In contrast, assuming that a total angle of a gaze that moves downward when a user sees a near distance target (i.e., a book) on the basis of a case where the user gazes steadily at an eye height long distance target is 60°, it can be seen that the user has bowed only his head 60° without moving his eyeballs downward as in FIG. 4. A difference angle 25° between inclination angles measured at a long distance and a near distance target orthogonal to the user's gaze can be see as the eye rotation angle as shown in FIG. 5.
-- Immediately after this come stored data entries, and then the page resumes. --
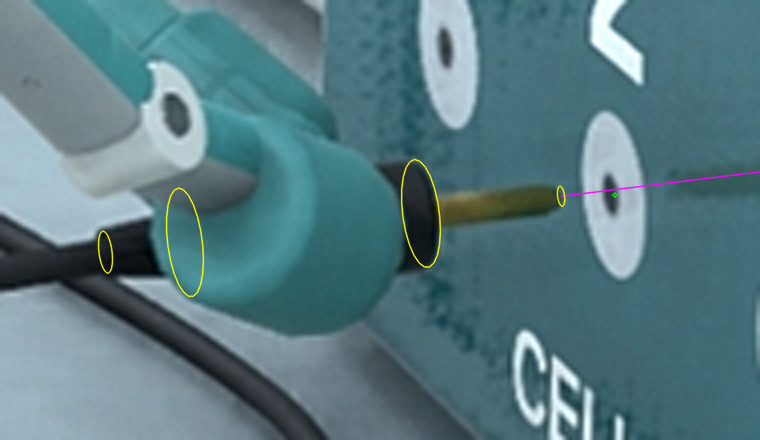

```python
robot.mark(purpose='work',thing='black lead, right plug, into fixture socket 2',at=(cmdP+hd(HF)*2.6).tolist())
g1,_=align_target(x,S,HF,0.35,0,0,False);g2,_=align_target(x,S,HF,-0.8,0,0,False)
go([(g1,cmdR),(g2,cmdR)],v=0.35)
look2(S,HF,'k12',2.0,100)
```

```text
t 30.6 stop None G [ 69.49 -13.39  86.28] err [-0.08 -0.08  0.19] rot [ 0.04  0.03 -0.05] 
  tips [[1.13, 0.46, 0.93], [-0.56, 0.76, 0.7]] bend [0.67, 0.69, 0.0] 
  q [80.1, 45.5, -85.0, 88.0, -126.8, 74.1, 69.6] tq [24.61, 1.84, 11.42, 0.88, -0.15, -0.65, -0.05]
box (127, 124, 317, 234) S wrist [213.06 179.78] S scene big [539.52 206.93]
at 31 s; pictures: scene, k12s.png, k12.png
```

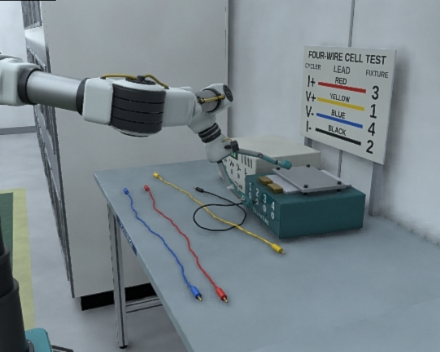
As a result, if the above-describe steps S110 to S140 are performed, there are advantages in that a very precise product can be fabricated and a manufacturing time can be significantly reduced in fabricating a special glasses lens, such as a progressive lens that has complicated manufacturing steps and requires a precise test.
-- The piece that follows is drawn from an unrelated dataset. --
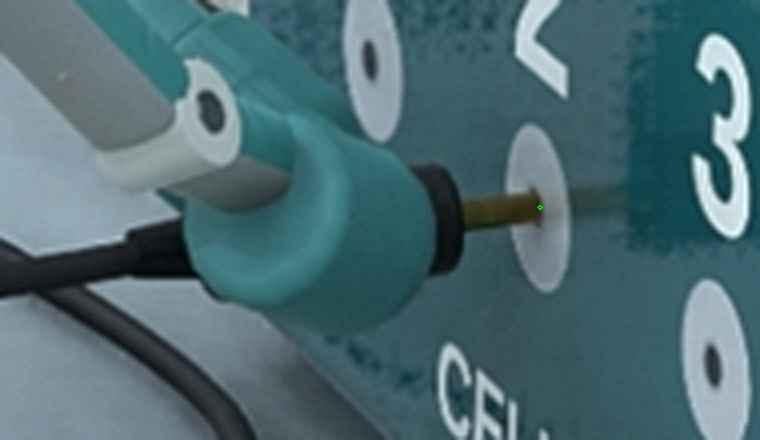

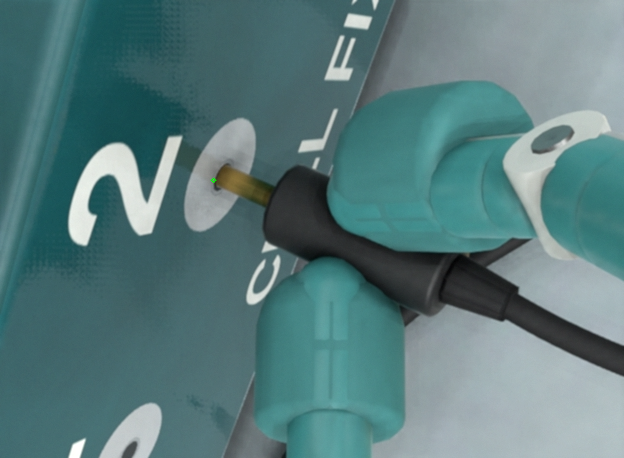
Although the some exemplary embodiment of the present invention have been described in detail above, the scope of the present invention is not limited to the specific embodiments and should be interpreted by the attached claims. Furthermore, a person having ordinary skill in the art can modify the present invention in various manners without departing from the category and spirit of the present invention.

Claims

An apparatus for measuring an eye rotation angle for setting a length of a corridor of a progressive lens, the apparatus comprising:

a near Pupil Distance (PD) apparatus for measuring an angle, height, and direction when a subject of measurement who wears glasses grasps a book; and

a sensing apparatus for measuring angles of a face and a gaze of the subject of measurement when the subject of measurement gazes steadily at the near PD apparatus and transferring measured result values to the near PD apparatus when the sensing apparatus is mounted on a frame of the glasses by a jig.
The apparatus of claim 1, wherein the near PD apparatus is configured to calculate an eye rotation angle according to the measured result values transferred from the sensing apparatus.
The apparatus of claim 1, wherein the near PD apparatus comprises:

a screen module configured to have an input/output function;

a camera module configured to photograph a surrounding environment in real time;

a sensor module configured to sense behavior patterns of the subject of measurement;

a Radio Frequency (RF) module configured to perform wireless communication with the sensing apparatus; and

an operation module configured to store and/or process pieces of information received from the screen module, the camera module, the sensor module, and the RF module.
The apparatus of claim 1, wherein the sensing apparatus comprises:

a sensor and RF module configured to measure a head bow angle and direction of the subject of measurement and send the result values to the near PD apparatus;

an operation module configured to store and/or process information received from the RF module; and

a power module configured to supply a power source itself or receive a power source from the near PD apparatus.
A method of measuring an eye rotation angle for setting a Length of a Corridor (LOC) of a progressive lens, the method comprising:

measuring the eye rotation angle for setting the LOC in a state in which a sensing apparatus for measuring face and gaze angles of the subject of measurement have been mounted on glasses,

wherein measuring the eye rotation angle comprises:

measuring a head bow angle and direction of the subject of measurement by using a sensor module included in the sensing apparatus;

measuring a head bow angle and direction of the subject of measurement by using a camera module built in a near PD apparatus for measuring behavior patterns of the subject of measurement and measuring an angle, direction, and height of the near PD apparatus when the subject of measurement reads a book by using a sensor module built in the near PD apparatus;

measuring an eye rotation angle according to a reading habit of a person who wears the glasses by measuring a head bow angle of the person and an angle and posture when the person reads a book; and

setting the LOC based on information on the measured eye rotation angle.